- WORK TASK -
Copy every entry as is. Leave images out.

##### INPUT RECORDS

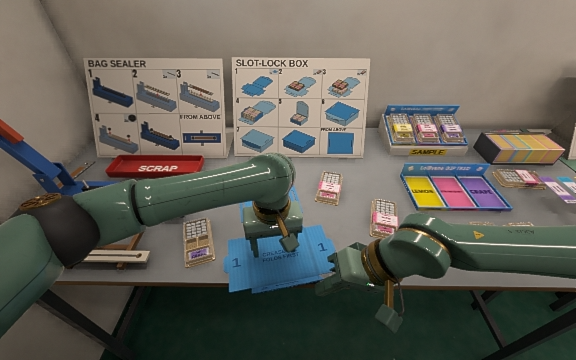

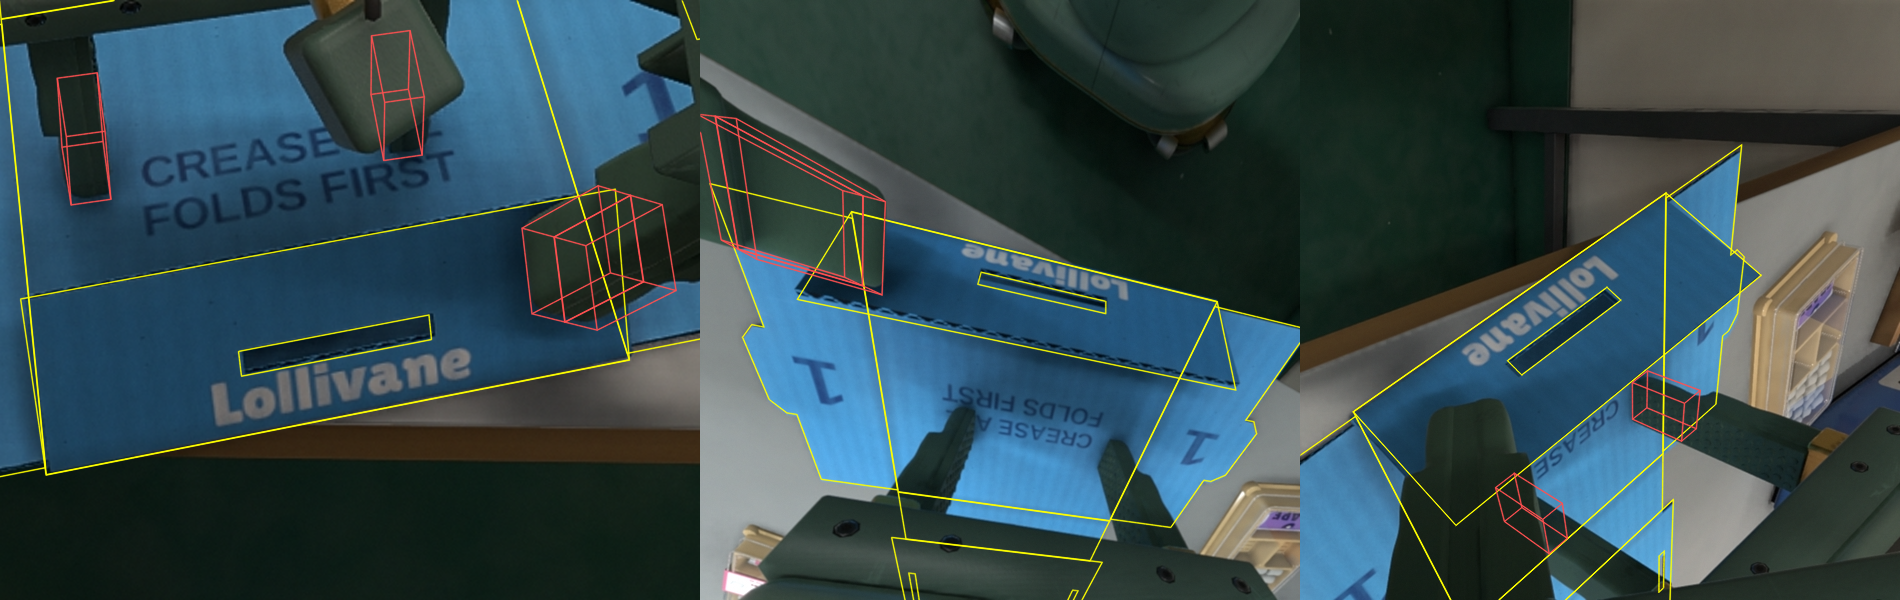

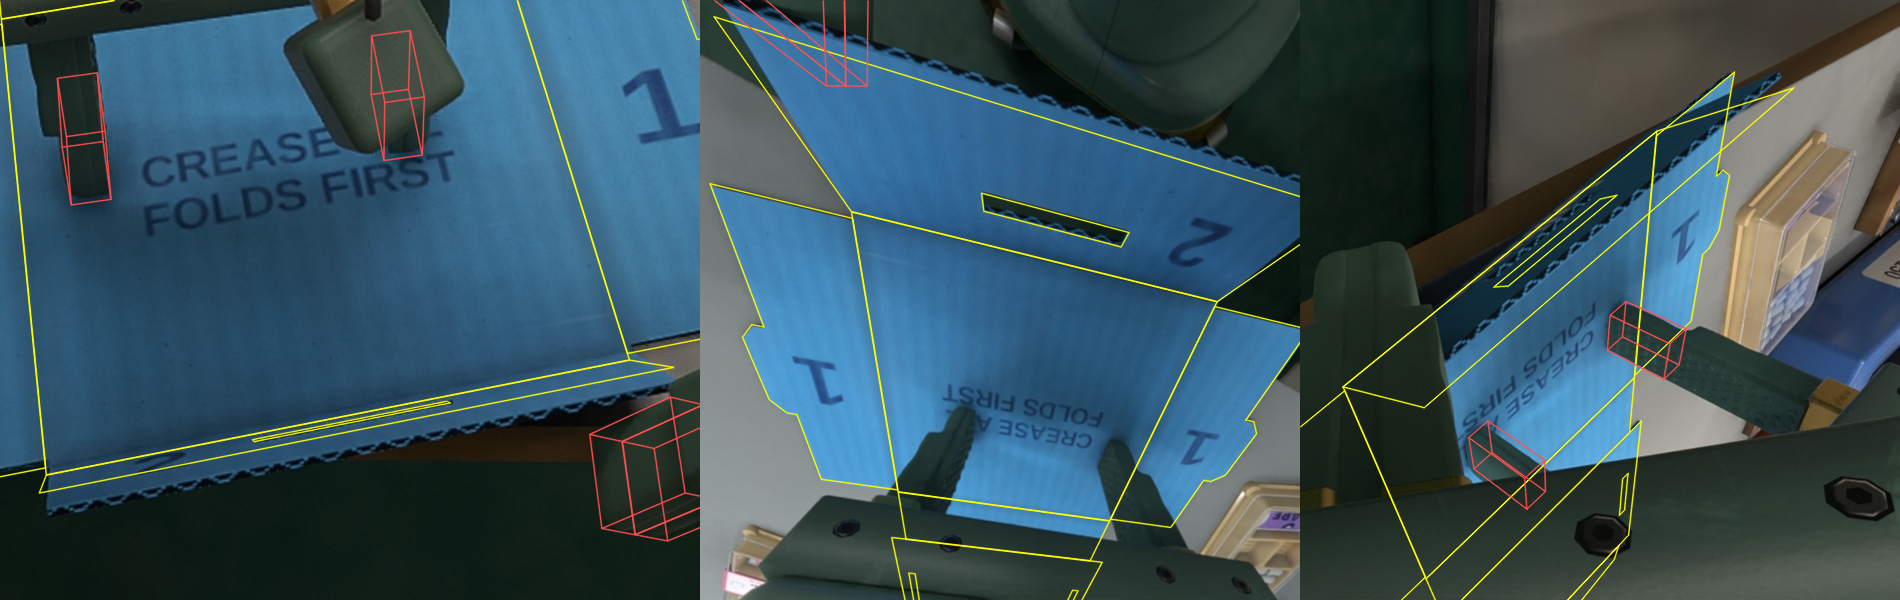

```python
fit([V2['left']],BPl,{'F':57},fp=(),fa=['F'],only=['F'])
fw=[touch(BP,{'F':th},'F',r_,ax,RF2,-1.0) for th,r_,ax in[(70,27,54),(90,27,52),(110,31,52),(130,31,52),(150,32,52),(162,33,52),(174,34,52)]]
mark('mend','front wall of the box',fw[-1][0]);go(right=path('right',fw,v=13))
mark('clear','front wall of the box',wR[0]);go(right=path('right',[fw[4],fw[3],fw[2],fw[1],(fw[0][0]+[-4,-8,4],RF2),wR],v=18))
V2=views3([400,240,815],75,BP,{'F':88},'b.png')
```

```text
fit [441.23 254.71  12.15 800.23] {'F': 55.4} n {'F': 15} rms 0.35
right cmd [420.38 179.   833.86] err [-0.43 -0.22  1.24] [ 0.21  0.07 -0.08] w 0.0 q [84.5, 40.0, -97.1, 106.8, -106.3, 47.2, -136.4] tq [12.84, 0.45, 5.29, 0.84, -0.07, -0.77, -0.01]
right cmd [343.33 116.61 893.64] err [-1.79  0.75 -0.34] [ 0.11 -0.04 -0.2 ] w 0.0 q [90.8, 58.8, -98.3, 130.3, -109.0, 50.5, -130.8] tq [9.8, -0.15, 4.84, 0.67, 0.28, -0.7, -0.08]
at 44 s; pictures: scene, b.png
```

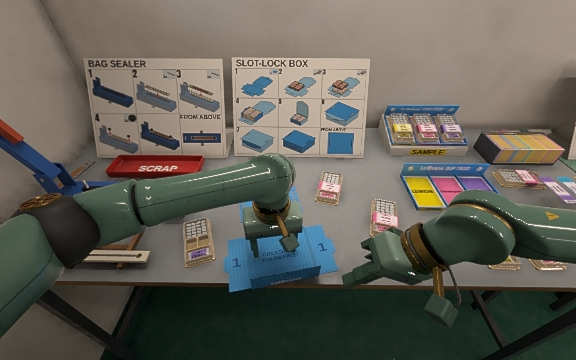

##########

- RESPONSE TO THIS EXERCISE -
```python
fit([V2['left']],BPl,{'F':57},fp=(),fa=['F'],only=['F'])
fw=[touch(BP,{'F':th},'F',r_,ax,RF2,-1.0) for th,r_,ax in[(70,27,54),(90,27,52),(110,31,52),(130,31,52),(150,32,52),(162,33,52),(174,34,52)]]
mark('mend','front wall of the box',fw[-1][0]);go(right=path('right',fw,v=13))
mark('clear','front wall of the box',wR[0]);go(right=path('right',[fw[4],fw[3],fw[2],fw[1],(fw[0][0]+[-4,-8,4],RF2),wR],v=18))
V2=views3([400,240,815],75,BP,{'F':88},'b.png')
```

```text
fit [441.23 254.71  12.15 800.23] {'F': 55.4} n {'F': 15} rms 0.35
right cmd [420.38 179.   833.86] err [-0.43 -0.22  1.24] [ 0.21  0.07 -0.08] w 0.0 q [84.5, 40.0, -97.1, 106.8, -106.3, 47.2, -136.4] tq [12.84, 0.45, 5.29, 0.84, -0.07, -0.77, -0.01]
right cmd [343.33 116.61 893.64] err [-1.79  0.75 -0.34] [ 0.11 -0.04 -0.2 ] w 0.0 q [90.8, 58.8, -98.3, 130.3, -109.0, 50.5, -130.8] tq [9.8, -0.15, 4.84, 0.67, 0.28, -0.7, -0.08]
at 44 s; pictures: scene, b.png
```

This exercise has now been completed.